データがハードにひもづかない時代、DWHが目指すべきは「オープン」なアプローチ - (page 2)

五味明子

2013-01-25 14:46


スピード、スケーラビリティ、オープン

 コード名に「ブルドーザー(Bulldozer)」を冠したHP Verticaの最新バージョンは6.1。Hadoopコネクタの提供やR言語サポートの拡張、Amazon EC2へのデプロイの簡素化などが新たな特徴として加わっており、分析プラットフォームとしての機能がより強化されている。

 「扱うデータ量がテラバイトからペタバイト、そしてエクサバイトに進化している時代にあって、従来のRDBMSでデータを管理するのは限界に近づいている」とSelland氏は語るが、これに対してVerticaは名前の通りブルドーザーのようなパワーでビッグデータ分析を実現するという。

 Verticaの魅力について、Selland氏は次の4つの要素を挙げている。

1. 本当に分析しているのか?と思わせるほどの超高速分析

VerticaはもともとSQLの大家であるマイケル・ストーンブレーカー博士が設立した企業であり、最近聞くことが多くなったカラムナー型(列指向型)データベースの草分け的存在でもある。

カラムナー型は従来の行指向型よりも大量のデータを処理する際に有効なアプローチとされており、とくにディスクI/Oとメモリ消費量を大幅に削減することが可能になる。Selland氏は「Verticaは従来のアーキテクチャに比べて50〜1000倍の分析パフォーマンスを発揮する」と強調しており、あまりの速さに驚いた顧客から「本当に分析しているのか?」と聞かれたこともあるという。

2. ほぼ無限のスケーラビリティ

先にも挙げたように、Verticaはコモデティなx86マシンで稼働するプラットフォームである。

シェアードナッシング方式(MPP)を採用しているので、データ量が増えたら単にノードを追加していけばいい。Selland氏は「論理的にはほぼ無限に、リニアに拡張することができる」としているが、ペタバイト級のデータであってもパフォーマンスを落とすことなくスケール可能な点が高く評価されている。

3. オープンで標準のアーキテクチャ

Selland氏は「オープンであることはVerticaにとって非常に重要なポイント」と語っている。

アプライアンスではなくコモディティマシンで稼働することも、HadoopやR言語のビルトインサポートを実現したことも、オープンなアーキテクチャであればこそだ。
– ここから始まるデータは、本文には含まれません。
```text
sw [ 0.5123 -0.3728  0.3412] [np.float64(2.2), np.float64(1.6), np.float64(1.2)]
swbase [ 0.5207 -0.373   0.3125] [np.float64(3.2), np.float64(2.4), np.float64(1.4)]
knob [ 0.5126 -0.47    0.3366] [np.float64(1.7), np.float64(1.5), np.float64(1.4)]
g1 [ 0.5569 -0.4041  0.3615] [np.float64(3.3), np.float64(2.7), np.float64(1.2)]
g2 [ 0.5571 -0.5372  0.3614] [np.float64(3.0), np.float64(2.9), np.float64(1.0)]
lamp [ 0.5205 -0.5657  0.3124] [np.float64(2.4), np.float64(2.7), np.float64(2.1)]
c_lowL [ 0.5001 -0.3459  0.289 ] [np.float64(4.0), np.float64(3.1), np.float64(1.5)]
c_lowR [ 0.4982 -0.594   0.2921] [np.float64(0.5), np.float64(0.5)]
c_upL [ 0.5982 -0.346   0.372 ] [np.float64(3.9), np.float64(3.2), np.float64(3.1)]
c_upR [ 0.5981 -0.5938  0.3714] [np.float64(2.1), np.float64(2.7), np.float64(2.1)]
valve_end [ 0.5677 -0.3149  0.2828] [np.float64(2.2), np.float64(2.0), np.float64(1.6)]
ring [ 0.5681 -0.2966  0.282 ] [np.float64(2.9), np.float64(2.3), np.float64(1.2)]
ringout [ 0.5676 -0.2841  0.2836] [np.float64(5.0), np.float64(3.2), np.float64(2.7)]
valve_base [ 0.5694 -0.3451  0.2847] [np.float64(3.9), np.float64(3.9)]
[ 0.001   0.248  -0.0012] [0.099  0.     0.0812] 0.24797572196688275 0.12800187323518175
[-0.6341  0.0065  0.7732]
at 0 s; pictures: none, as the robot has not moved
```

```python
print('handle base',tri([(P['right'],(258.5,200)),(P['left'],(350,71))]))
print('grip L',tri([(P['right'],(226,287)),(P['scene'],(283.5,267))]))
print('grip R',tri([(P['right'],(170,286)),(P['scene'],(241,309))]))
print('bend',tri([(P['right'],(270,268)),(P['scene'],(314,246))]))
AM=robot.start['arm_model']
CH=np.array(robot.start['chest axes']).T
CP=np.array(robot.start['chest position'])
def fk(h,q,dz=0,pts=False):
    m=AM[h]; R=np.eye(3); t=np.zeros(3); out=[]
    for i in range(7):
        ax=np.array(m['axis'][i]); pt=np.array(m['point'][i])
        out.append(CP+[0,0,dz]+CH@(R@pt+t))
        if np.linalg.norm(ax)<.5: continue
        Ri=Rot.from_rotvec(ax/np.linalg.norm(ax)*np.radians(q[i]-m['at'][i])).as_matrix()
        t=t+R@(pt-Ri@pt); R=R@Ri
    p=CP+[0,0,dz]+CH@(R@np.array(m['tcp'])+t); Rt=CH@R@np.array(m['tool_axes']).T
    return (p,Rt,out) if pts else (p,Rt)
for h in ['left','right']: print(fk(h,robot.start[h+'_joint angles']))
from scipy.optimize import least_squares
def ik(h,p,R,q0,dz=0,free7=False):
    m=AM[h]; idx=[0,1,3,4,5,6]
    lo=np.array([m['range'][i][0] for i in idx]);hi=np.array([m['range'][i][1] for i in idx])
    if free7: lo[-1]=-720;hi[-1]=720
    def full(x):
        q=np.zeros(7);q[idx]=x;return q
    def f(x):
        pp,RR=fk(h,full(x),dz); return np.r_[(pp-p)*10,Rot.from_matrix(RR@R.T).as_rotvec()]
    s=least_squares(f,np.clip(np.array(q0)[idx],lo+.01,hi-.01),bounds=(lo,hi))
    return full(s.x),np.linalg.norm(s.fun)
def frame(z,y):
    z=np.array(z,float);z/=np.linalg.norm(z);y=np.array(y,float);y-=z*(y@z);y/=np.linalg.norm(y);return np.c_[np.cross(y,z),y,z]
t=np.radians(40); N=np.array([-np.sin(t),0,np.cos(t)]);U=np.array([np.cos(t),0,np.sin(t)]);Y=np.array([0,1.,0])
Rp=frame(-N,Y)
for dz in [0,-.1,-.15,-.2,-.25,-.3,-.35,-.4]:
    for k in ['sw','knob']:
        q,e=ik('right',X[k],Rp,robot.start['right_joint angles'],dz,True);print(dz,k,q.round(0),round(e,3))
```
また標準的なJDBC/ODBCドライバを採用しているのでTableauやMicroStrategyといったBIツールとの連携も容易だ。

「ある意味、Verticaは単なるプラットフォームであり、ビッグデータ分析のイネーブラー的な存在」とSelland氏は述べているが、商用か非商用かを問わず、さまざまなプロダクトと無理なく連携できる点は、顧客の既存の資産を活用し、コストを抑えるという面からも有効だといえる。

4. データ分析に最適化されたストレージ

データを格納するストレージを有効活用するため、Verticaはデータの属性ごとに最適な圧縮アルゴリズムを適用しており、50〜90%という高い圧縮率を実現している。

「簡単にいえば、1000万件の日本人のデータのうち、“マサヒロ”という名前のデータが200件あった場合、200回ではなく1回で格納する。こうすることでデータ検索のI/Oが減り、高速処理が実現する」とSelland氏。属性ごとに異なるアルゴリズムという点が興味深い。